Academic background
- Education: University of Missouri, Rolla; University of Wisconsin–Madison;
- Thesis: Low frequency turbulence, particle and heat transport in the Wisconsin Levitated Octupole (1982)

Academic work
- Institutions: University of Texas Southwestern Medical Center; Virginia Tech; Edward Via College of Osteopathic Medicine;
- Notable students: Jonathan Wren

= Harold Garner =

American physicist

Harold Ray Garner (born 5 February 1954), known informally as "Skip", is a biophysicist with research careers in plasma physics, bioengineering and bioinformatics. Garner was born in St. Louis, Missouri.
He received his B.S. degree in Nuclear Engineering (minor in computer science) at the University of Missouri, Rolla in 1976 and a PhD in plasma/high temperature matter physics from the University of Wisconsin–Madison in 1982. He also holds an honorary professional engineering degree also from the University of Missouri, Rolla.

==General Atomics==
From 1982 to 1994, Garner was a scientist at General Atomics in San Diego where he conducted experimental and theoretical research for the Department of Energy at international fusion research facilities. In his last six years at GA, he was a founding member of "The Institute", an internal think tank, where he developed artificial intelligence/expert systems, new particle accelerators, high temperature superconductors, stealth/defense technologies and biology software and instrumentation.

==University of Texas Southwestern Medical Center==
From 1994 to 2009, Garner held the P. O’B. Montgomery, M.D., Distinguished Chair, and was a professor of biochemistry and internal medicine, a member of the McDermott Center for Human Growth and Development (Human Genetics Center).

In 2005, Popular Science published an article featuring Garner's holographic video-projection system.

==Virginia Tech==
In December 2009, Garner moved to Virginia Tech and became the executive director of the Virginia Bioinformatics Institute and a professor of biological science, computer science and medicine.

In 2012, Garner was demoted from executive director following an audit into his hiring and firing practices. Garner then sued the university in 2014, claiming that the university violated his constitutional 14th amendment due process rights and his employment contract, and it caused damage to his reputation. In a 2015 settlement, he was appointed executive director of the newly created Office of Medical Informatics Translation, Training and Ethics (MITTE) for four years without limits on outside employment. The settlement, which resolves both federal and state cases, also stipulates that Garner will not be eligible for reappointments and will resign from his tenured professorship.

==Edward Via College of Osteopathic Medicine (VCOM)==

In April 2016, Garner became a member of the Edward Via College of Osteopathic Medicine as a professor of biomedicine and executive director, Primary Care Research Network and the VCOM Center for Bioinformatics and Genetics.

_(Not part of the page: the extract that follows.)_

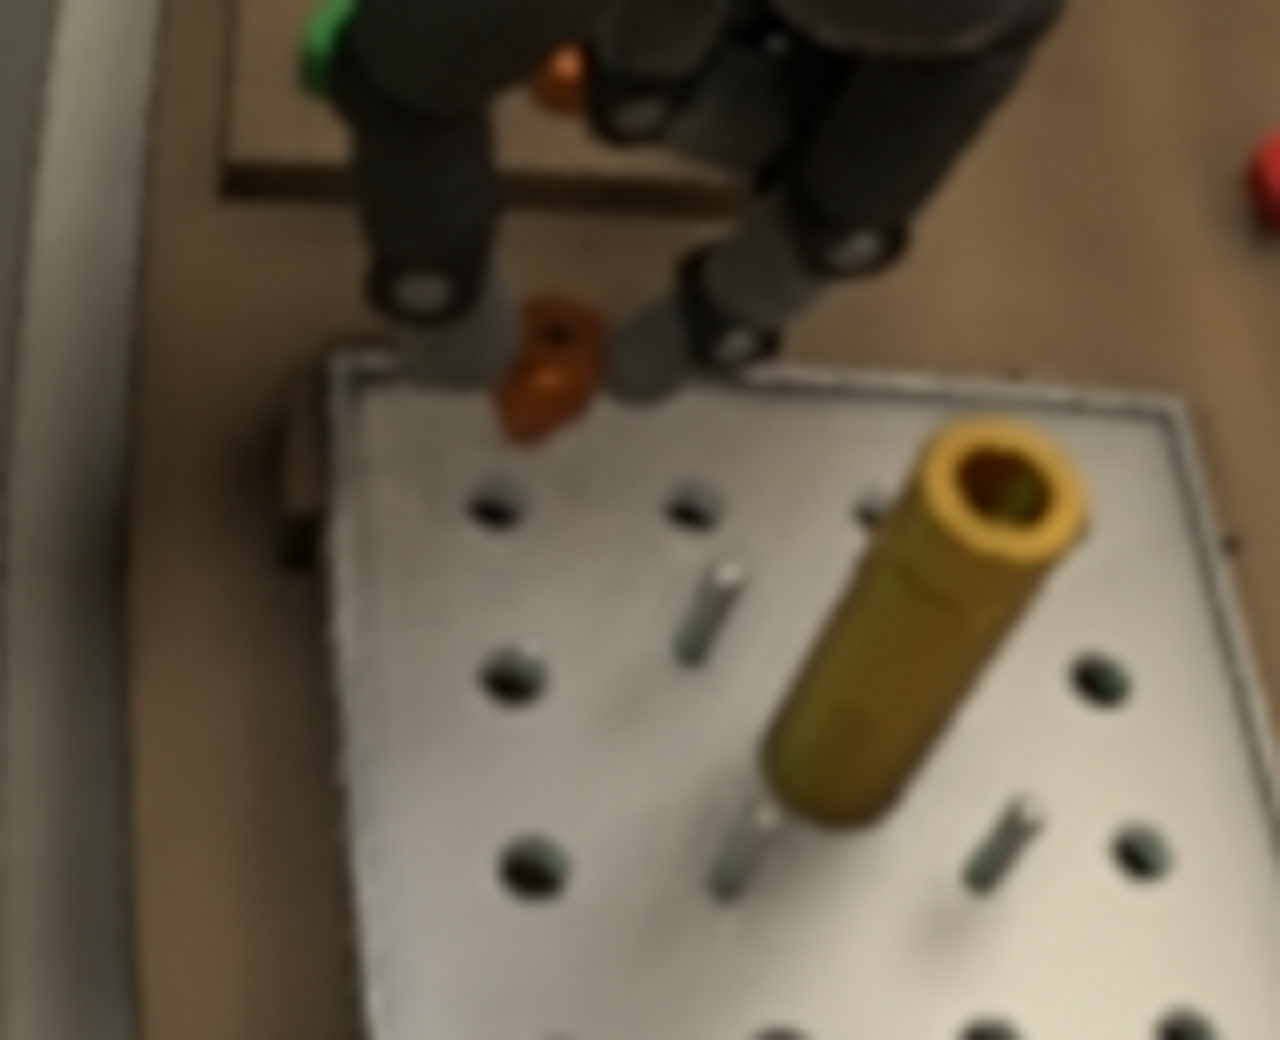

In 2018, Garner became the associate vice-provost for research development for the Edward Via College of Osteopathic Medicine.

In 2019, Garner was also appointed as the interim associate dean for biomedical affairs for the Carolinas Campus of the Edward Via College of Osteopathic Medicine.

==Achievements==
Garner sits on numerous corporate advisory boards and advises for numerous governmental agencies. He is also the founder of several companies – Helix, BioAutomation, Light Biology (acquired by Nimblegen, acquired by Roche), Orbit Genomics (previously Genomeon), Heliotext, Quanta Lingua and Comperity.